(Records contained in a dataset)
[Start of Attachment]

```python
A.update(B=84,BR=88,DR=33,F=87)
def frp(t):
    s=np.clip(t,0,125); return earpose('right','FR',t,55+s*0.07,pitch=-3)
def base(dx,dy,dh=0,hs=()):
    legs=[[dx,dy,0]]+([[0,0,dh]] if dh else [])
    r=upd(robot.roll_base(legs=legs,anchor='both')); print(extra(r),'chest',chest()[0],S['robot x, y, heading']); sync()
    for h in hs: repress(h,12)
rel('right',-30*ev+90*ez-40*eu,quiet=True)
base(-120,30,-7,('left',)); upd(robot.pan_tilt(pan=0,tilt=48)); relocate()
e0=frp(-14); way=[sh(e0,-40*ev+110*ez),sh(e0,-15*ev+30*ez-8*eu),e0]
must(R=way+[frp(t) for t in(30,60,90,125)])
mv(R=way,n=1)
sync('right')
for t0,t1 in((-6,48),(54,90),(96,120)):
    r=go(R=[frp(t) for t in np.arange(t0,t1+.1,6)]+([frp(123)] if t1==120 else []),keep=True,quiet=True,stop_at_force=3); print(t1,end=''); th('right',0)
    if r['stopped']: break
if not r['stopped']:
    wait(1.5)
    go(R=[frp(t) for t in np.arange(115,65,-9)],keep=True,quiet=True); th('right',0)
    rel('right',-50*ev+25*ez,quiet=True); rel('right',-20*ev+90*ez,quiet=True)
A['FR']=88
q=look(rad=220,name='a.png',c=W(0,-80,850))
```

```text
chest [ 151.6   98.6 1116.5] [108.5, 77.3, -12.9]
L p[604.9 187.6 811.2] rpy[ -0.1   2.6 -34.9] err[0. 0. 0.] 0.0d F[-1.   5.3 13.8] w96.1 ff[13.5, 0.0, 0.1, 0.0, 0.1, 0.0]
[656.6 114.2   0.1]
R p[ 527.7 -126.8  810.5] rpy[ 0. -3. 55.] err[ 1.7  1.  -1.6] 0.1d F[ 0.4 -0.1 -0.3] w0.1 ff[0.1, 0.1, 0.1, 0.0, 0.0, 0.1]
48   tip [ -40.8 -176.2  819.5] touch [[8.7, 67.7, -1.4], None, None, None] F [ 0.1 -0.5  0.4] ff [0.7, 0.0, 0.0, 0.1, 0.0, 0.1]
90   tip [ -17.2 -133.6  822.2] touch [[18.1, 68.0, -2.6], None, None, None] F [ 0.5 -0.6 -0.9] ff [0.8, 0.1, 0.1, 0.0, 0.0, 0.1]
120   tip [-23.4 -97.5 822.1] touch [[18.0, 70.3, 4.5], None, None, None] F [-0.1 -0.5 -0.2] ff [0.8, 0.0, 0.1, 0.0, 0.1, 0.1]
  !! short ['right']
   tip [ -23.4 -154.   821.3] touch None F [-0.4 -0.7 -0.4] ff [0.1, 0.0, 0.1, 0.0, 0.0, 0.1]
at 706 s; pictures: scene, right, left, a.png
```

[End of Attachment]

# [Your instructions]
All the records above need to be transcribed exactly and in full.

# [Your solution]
```python
A.update(B=84,BR=88,DR=33,F=87)
def frp(t):
    s=np.clip(t,0,125); return earpose('right','FR',t,55+s*0.07,pitch=-3)
def base(dx,dy,dh=0,hs=()):
    legs=[[dx,dy,0]]+([[0,0,dh]] if dh else [])
    r=upd(robot.roll_base(legs=legs,anchor='both')); print(extra(r),'chest',chest()[0],S['robot x, y, heading']); sync()
    for h in hs: repress(h,12)
rel('right',-30*ev+90*ez-40*eu,quiet=True)
base(-120,30,-7,('left',)); upd(robot.pan_tilt(pan=0,tilt=48)); relocate()
e0=frp(-14); way=[sh(e0,-40*ev+110*ez),sh(e0,-15*ev+30*ez-8*eu),e0]
must(R=way+[frp(t) for t in(30,60,90,125)])
mv(R=way,n=1)
sync('right')
for t0,t1 in((-6,48),(54,90),(96,120)):
    r=go(R=[frp(t) for t in np.arange(t0,t1+.1,6)]+([frp(123)] if t1==120 else []),keep=True,quiet=True,stop_at_force=3); print(t1,end=''); th('right',0)
    if r['stopped']: break
if not r['stopped']:
    wait(1.5)
    go(R=[frp(t) for t in np.arange(115,65,-9)],keep=True,quiet=True); th('right',0)
    rel('right',-50*ev+25*ez,quiet=True); rel('right',-20*ev+90*ez,quiet=True)
A['FR']=88
q=look(rad=220,name='a.png',c=W(0,-80,850))
```

```text
chest [ 151.6   98.6 1116.5] [108.5, 77.3, -12.9]
L p[604.9 187.6 811.2] rpy[ -0.1   2.6 -34.9] err[0. 0. 0.] 0.0d F[-1.   5.3 13.8] w96.1 ff[13.5, 0.0, 0.1, 0.0, 0.1, 0.0]
[656.6 114.2   0.1]
R p[ 527.7 -126.8  810.5] rpy[ 0. -3. 55.] err[ 1.7  1.  -1.6] 0.1d F[ 0.4 -0.1 -0.3] w0.1 ff[0.1, 0.1, 0.1, 0.0, 0.0, 0.1]
48   tip [ -40.8 -176.2  819.5] touch [[8.7, 67.7, -1.4], None, None, None] F [ 0.1 -0.5  0.4] ff [0.7, 0.0, 0.0, 0.1, 0.0, 0.1]
90   tip [ -17.2 -133.6  822.2] touch [[18.1, 68.0, -2.6], None, None, None] F [ 0.5 -0.6 -0.9] ff [0.8, 0.1, 0.1, 0.0, 0.0, 0.1]
120   tip [-23.4 -97.5 822.1] touch [[18.0, 70.3, 4.5], None, None, None] F [-0.1 -0.5 -0.2] ff [0.8, 0.0, 0.1, 0.0, 0.1, 0.1]
  !! short ['right']
   tip [ -23.4 -154.   821.3] touch None F [-0.4 -0.7 -0.4] ff [0.1, 0.0, 0.1, 0.0, 0.0, 0.1]
at 706 s; pictures: scene, right, left, a.png
```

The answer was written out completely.